My entire trading methodology centers around three things; price action, supply and demand and fundamentals. The currency market is a floating point exchange which means it’s price is determined by the underlying forces of supply and demand. The market will move only when supply and demand are so unbalanced market makers must move the price in order to fill their orders, it has nothing to do with indicators. Reading price action is subjective and a skill that takes time to develop but I believe anybody with a little guidance and a lot of commitment can learn to trade on price alone. Today’s question comes from “Another Brian” who wrote the following comment:
“I have a question. This post has a chart with a “50 pips support zone” I’m wondering why 50 and not 10, or the height of the lowest low candle.
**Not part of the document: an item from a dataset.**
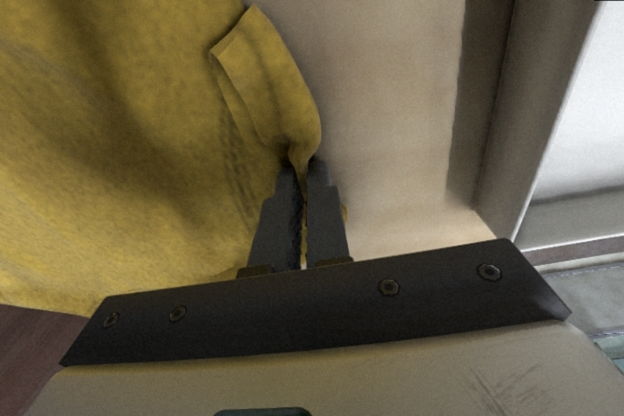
Are you looking for the congested area?”
He is talking about this chart:
The short answer is yes, I’m looking for the congestion area ahead of the breakout. The reason I selected a 50 pip demand level in this case is due to the choppy candles around the pivot of $98.25 / .45. As the currency pair was rejected from $98.13 it was choppy up to $98.62 before breaking free of selling pressure and moving higher. When I look for supply and demand level trades I’m looking for the area immediately before a large breakout occurred, that becomes my supply or demand level. That is the “zone” which the battle between supply and demand ultimately became imbalanced enough to drive the price away from that area. Using the old axiom of demand (support) becoming supply (resistance) I assume that as price enters that zone again the imbalance will emerge again offering a low risk entry point. This methodology can be used on any currency with any time frame. You’ll see me use two indicators to visually depict trend but all of my entries are planned on price action alone, it is all that matters.
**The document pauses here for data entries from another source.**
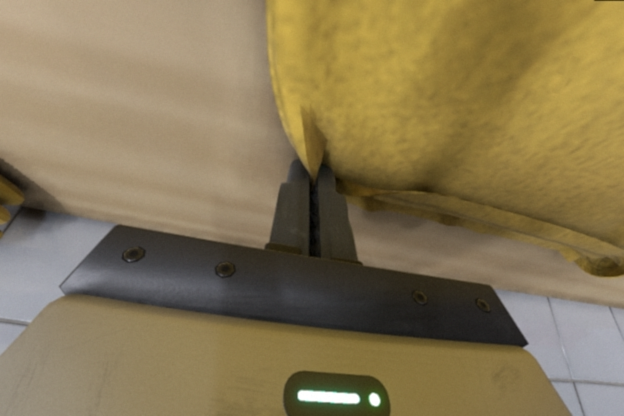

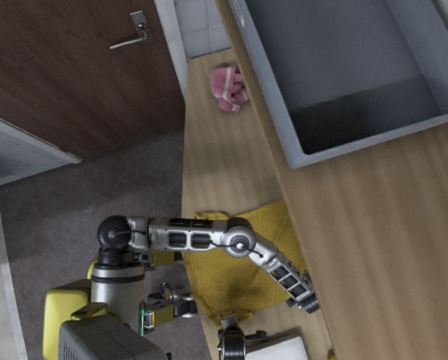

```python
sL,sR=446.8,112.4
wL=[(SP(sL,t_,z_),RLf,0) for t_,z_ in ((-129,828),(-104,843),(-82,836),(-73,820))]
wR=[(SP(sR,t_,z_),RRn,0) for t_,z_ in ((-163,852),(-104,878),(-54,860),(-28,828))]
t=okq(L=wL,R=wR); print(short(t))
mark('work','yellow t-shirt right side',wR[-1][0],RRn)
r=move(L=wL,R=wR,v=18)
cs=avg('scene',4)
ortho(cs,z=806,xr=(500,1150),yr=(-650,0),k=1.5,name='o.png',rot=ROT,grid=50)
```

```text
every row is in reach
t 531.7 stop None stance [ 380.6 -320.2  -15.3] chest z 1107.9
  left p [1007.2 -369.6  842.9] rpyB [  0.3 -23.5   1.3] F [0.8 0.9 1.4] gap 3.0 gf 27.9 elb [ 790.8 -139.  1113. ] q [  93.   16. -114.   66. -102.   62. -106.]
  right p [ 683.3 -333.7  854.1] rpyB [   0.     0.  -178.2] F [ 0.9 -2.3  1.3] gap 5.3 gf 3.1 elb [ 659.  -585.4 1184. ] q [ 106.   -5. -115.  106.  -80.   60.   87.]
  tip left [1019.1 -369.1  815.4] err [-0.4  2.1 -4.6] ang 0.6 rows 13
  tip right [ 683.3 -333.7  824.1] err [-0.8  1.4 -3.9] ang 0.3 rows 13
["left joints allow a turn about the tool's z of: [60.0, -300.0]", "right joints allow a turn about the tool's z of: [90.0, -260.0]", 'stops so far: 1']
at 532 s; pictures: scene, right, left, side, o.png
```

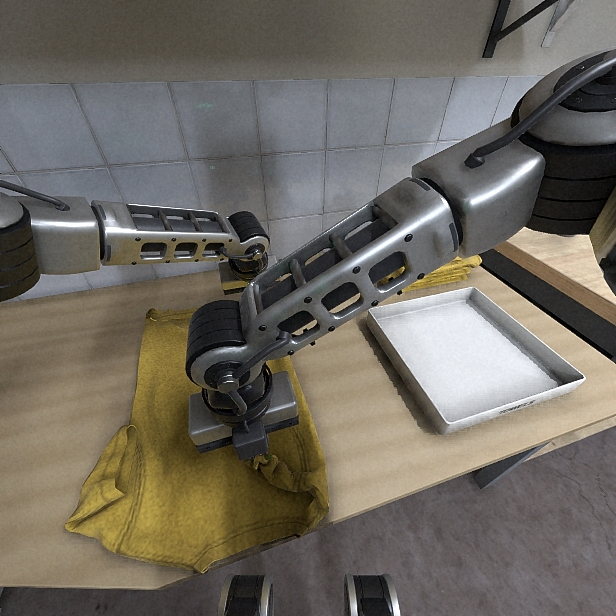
Why didn’t I market it up with a smaller supply zone and smaller stop required? You want to give yourself the best chance of entering the market with the lowest risk but if you go too low you’ll miss alot of trades. Supply and demand levels are rarely clean so you need to give the market room to manuver. If you want a smaller stop, by all means drop the order at $98.25 on this chart with a stop below $98.13, there is nothing wrong with that. I just prefer a little more room.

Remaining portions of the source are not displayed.